Analysis of DEGs comparing NP D + Q and Veh groups identified 964 DEGs, of which 54% were upregulated, and 46% downregulated; p < 0.05 (Fig. 4G and Suppl.3E-F). Importantly, DEGs downregulated in the D + Q group showed enrichment in the regulation of DNA-templated transcription in response to stress, skeletal muscle cell differentiation, regulation of cell death, protein kinase activity, apoptotic process, transcription by RNA polymerase II, and regulation of phosphorylation pathways (Fig. 4H). Noteworthy DEGs were identified in relation to skeletal muscle cell differentiation: Atf3, Nr4a1, Btg2, Maff, Egr1, Sap30, Scx, and Asb2; transcription by RNA polymerase II: Fosb, Fos, Junb, Jun, Nfil3, Egr2, Atf4, and Jund; regulation of protein kinase activity: Errfi1, Gadd45g, Dusp6, Egr1, Cyr61, Dusp1, Dusp8, Taf7, Hspb1, Efna1, Cdkn2d, Sesn2, Pdgfc, Mapk3k2, and Gadd45b; and regulation of cell death: Pim1, Cyr61, Klf4, Serpine1, Id3, Mcl1, Rhob, Pim3, Efna1, Axl, Myc, Itga5, Eif2b5, Cdh1, Aven, and Bdnf (Suppl.3G). Interestingly, DEGs upregulated in the D + Q-treated NP showed enrichment for zinc finger transcription factor, defense/immunity protein, and immunoglobin related molecular classes (Suppl.3H-I). Some of these genes include Ersr1, Ppox, Polg2, Hoxd10, Slc4a1, Xlr4b, Ppp1r10, Fbxw26, Tlr7, Snapc3, Lrif1, Zkscan7, Tet2, Dmrta1, Zfp760, Ermap, Ogt, Ankzf1, Lipf, Apol11b, Ddc, Il1rpl1, Adamts20, Eaf2, and Xlr4a.

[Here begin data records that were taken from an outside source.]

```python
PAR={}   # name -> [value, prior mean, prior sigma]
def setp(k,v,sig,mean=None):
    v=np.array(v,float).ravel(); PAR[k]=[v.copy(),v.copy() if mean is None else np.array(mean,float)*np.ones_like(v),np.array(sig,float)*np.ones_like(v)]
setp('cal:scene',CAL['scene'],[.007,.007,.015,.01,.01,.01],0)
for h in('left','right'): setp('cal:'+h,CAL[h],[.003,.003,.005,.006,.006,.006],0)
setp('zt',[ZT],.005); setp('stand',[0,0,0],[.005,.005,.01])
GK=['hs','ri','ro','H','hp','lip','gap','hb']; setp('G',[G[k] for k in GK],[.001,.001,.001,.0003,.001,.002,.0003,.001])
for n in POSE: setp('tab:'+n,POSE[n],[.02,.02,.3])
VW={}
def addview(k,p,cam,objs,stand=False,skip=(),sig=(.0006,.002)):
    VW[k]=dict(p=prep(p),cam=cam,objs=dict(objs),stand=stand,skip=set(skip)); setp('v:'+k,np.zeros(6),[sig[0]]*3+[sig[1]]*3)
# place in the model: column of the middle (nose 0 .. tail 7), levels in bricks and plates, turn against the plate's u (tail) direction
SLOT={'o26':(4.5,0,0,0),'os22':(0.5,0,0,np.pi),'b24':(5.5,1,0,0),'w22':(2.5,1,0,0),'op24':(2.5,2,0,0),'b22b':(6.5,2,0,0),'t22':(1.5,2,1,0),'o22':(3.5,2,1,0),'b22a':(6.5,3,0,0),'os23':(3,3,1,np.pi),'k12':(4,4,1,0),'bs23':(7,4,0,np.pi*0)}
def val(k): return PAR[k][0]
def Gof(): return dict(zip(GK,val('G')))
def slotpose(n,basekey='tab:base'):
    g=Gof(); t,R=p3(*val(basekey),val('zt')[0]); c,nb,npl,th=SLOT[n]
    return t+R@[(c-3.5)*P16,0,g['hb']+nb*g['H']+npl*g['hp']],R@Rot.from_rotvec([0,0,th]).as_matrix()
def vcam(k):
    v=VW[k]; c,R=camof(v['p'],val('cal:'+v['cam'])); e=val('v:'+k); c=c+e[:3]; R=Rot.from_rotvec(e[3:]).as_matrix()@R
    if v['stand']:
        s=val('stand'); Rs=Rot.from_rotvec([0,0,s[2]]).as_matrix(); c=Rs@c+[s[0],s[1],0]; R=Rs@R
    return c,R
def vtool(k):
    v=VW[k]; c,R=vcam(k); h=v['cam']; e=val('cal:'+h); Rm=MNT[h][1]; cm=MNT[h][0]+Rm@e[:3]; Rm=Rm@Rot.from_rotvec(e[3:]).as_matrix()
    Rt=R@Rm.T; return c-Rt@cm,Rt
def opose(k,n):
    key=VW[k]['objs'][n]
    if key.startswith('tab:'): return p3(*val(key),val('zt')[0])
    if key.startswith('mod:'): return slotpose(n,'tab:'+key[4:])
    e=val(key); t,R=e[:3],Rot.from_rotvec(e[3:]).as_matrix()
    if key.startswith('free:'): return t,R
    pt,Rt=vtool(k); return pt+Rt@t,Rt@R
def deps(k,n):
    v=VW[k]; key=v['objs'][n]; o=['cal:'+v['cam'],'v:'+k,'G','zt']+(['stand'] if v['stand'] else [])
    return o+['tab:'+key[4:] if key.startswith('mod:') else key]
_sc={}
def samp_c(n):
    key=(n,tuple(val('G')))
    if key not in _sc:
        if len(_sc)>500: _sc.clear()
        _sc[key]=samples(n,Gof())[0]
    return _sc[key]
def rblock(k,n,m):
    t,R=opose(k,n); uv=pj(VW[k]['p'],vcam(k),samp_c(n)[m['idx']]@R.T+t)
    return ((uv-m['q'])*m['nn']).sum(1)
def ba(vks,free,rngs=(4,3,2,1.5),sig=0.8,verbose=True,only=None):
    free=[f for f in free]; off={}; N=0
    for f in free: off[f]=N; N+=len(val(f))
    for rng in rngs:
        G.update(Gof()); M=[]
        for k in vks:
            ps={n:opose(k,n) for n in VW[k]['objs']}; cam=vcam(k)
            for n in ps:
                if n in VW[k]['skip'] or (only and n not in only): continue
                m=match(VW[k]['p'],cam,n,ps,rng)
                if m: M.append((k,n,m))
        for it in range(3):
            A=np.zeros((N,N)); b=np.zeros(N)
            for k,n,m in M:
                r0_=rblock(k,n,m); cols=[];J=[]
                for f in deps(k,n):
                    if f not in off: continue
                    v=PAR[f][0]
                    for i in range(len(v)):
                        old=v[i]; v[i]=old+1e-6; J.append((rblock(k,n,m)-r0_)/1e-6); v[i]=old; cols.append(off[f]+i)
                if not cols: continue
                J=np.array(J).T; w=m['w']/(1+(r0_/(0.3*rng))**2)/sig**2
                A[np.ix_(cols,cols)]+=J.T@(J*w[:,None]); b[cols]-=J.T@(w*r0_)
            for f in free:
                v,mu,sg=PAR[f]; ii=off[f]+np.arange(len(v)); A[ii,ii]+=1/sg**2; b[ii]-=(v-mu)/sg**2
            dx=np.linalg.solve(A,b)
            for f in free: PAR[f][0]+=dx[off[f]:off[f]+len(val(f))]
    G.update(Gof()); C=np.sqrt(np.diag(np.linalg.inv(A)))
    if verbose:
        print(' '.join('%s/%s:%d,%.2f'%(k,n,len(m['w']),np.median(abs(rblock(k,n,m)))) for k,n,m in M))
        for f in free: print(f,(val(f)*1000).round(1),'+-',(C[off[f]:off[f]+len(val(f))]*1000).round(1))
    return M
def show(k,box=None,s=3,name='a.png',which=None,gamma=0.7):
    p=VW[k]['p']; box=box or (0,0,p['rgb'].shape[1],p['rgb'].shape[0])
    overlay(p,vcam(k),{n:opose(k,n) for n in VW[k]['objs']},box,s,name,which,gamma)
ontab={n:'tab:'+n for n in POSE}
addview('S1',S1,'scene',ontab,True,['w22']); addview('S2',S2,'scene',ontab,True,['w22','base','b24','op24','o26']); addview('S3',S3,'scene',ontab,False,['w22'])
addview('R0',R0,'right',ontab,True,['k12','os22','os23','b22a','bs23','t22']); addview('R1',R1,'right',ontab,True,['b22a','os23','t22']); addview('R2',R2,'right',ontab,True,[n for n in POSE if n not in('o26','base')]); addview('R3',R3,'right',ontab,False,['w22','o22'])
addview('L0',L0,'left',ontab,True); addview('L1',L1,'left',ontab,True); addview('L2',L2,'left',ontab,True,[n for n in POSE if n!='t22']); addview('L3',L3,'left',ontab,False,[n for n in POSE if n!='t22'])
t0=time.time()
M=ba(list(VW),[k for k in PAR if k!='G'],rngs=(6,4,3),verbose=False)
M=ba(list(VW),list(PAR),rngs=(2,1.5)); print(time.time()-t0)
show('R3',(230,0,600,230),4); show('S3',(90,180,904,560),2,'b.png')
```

To further explore the pathways commonly modulated in the AF and NP by D + Q treatment, DEGs identified in both the AF and NP D + Q vs. Veh. analyses were investigated. From this analysis, 103 common DEGs emerged (Fig. 4I). Analysis of these DEGs showed enrichment for cell death, response to cytokines, regulation of RNA polymerase II, and ERK1/ERK2 cascade pathways (Fig. 4J). The majority of DEGs related to cell death/ERK cascade were downregulated in the D + Q groups and included Cd14, Cebpb, Sfn, Gadd45g, Zfp36l, Ccnl1, Ctsh, and Dusp6. Common DEGs related to response to cytokines included Junb, Psmb3, Nfil3, and Socs, whereas Ifrd1, Egr2, Vhl, Klf6, Ets2, ler5, Fosl2, and Sesn2 were linked to regulation of transcription (Fig. 4K). Overall, these results suggest that AF and NP compartments in old mice possess distinct baseline transcriptomic profiles, and D + Q treatment results in modulation of both unique and common pathways in each tissue.